Noch ist nichts in trockenen Tüchern. Aber nach derzeitigem Stand gibt es zwischen GM und Peugeot Gespräche über die Zukunft von Opel. Die Nachrichtenagentur Bloomberg hatte unter Berufung auf mit der Angelegenheit vertraute Personen berichtet, PSA, zu dem französischen Konzern gehören die Marken Peugeot, Citroën und DS, habe Interesse an der Übernahme der Europasparte des US-Autobauers General Motors.
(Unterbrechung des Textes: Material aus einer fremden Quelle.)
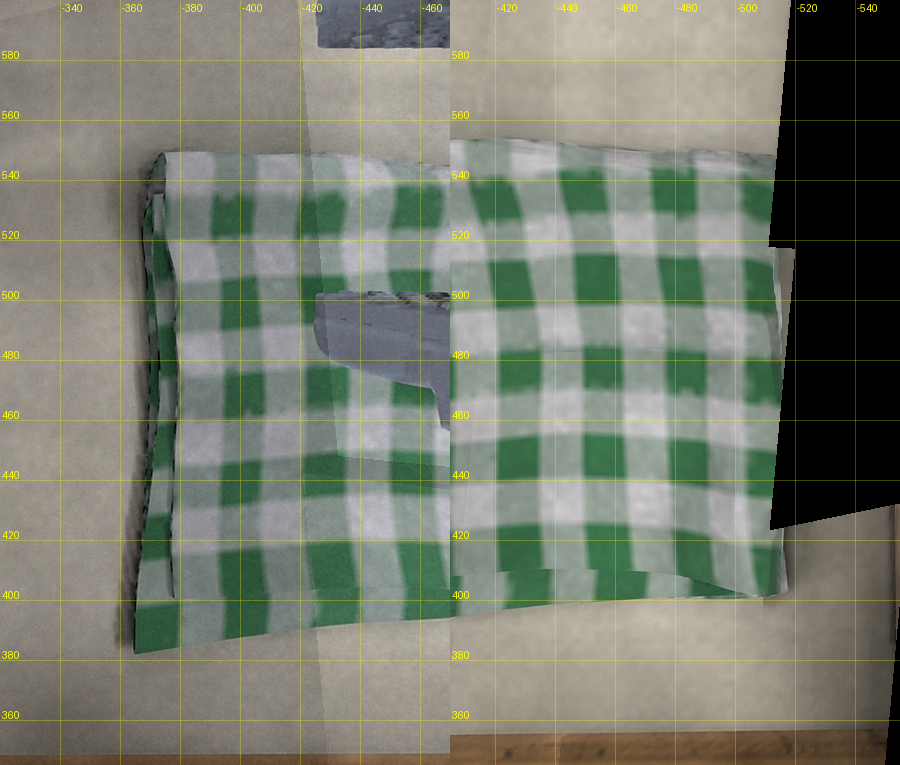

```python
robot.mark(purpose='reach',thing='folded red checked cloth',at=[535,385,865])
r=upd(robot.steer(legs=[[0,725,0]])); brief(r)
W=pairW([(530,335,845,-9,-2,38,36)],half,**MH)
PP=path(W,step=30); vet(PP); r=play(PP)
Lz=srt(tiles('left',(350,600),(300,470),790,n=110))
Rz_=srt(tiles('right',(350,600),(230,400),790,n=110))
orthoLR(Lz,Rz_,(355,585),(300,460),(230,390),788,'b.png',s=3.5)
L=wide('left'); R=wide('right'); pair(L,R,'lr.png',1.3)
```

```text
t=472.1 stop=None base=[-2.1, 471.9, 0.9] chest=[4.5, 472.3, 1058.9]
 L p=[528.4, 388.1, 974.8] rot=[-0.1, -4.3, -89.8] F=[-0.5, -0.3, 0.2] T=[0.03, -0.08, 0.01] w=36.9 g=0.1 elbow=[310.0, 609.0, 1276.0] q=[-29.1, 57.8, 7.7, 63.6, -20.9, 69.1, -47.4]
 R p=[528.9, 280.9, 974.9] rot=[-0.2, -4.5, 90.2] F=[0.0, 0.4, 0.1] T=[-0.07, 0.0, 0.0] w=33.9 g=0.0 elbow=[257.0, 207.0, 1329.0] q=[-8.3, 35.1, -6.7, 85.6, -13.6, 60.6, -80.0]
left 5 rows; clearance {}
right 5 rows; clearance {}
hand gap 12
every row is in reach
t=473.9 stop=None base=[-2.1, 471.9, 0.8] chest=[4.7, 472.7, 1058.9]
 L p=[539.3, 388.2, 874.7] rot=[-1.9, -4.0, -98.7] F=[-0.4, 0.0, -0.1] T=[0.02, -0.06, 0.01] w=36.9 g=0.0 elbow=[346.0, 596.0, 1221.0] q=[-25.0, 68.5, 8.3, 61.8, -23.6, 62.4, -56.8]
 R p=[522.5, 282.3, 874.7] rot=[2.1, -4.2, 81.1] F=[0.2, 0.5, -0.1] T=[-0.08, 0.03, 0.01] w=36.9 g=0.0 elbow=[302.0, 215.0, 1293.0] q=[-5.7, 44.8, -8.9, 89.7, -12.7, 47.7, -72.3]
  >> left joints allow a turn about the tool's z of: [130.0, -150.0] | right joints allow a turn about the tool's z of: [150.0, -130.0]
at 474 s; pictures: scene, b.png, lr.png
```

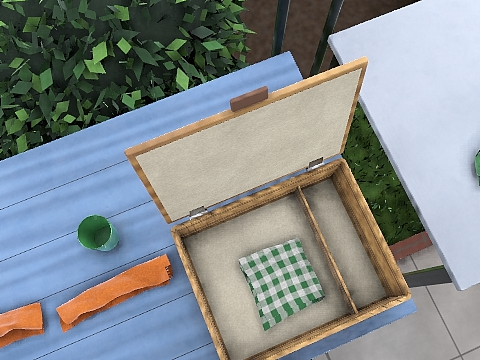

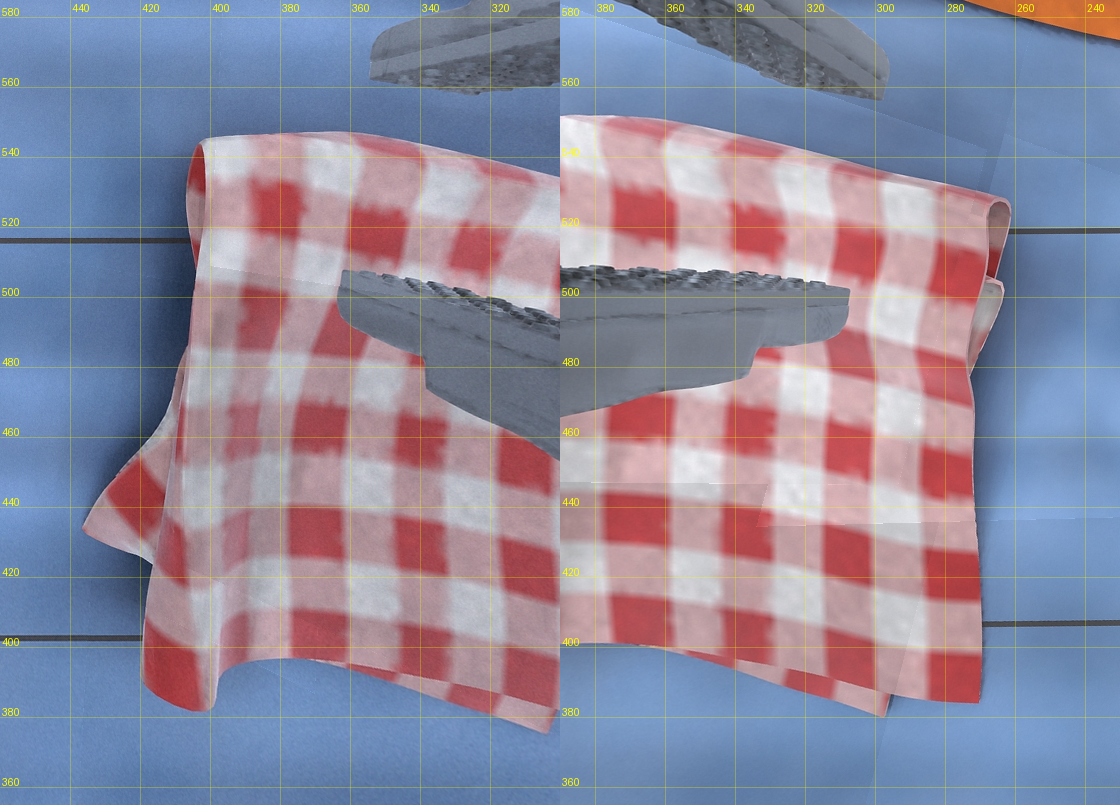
Am späten Nachmittag haben General Motors und PSA Group die Sondierung bestätigt. Man überprüfe regelmäßig im Rahmen der bestehenden Kooperation - die bisher drei Projekte in Europa umfasst - eine Ausdehnung der Synergien. Man erwäge zahlreiche strategische Initiativen zur Verbesserung der Rentabilität und der operativen Effizienz, "darunter eine mögliche Übernahme von Opel  und Vauxhall durch PSA". Eine Vereinbarung könne in den kommenden Wochen zustande kommen, hieß es. Allerdings könnten die Gespräche auch noch scheitern.

Die deutsche Traditionsmarke mit dem Blitz als Logo gehört seit fast 90 Jahren zu GM.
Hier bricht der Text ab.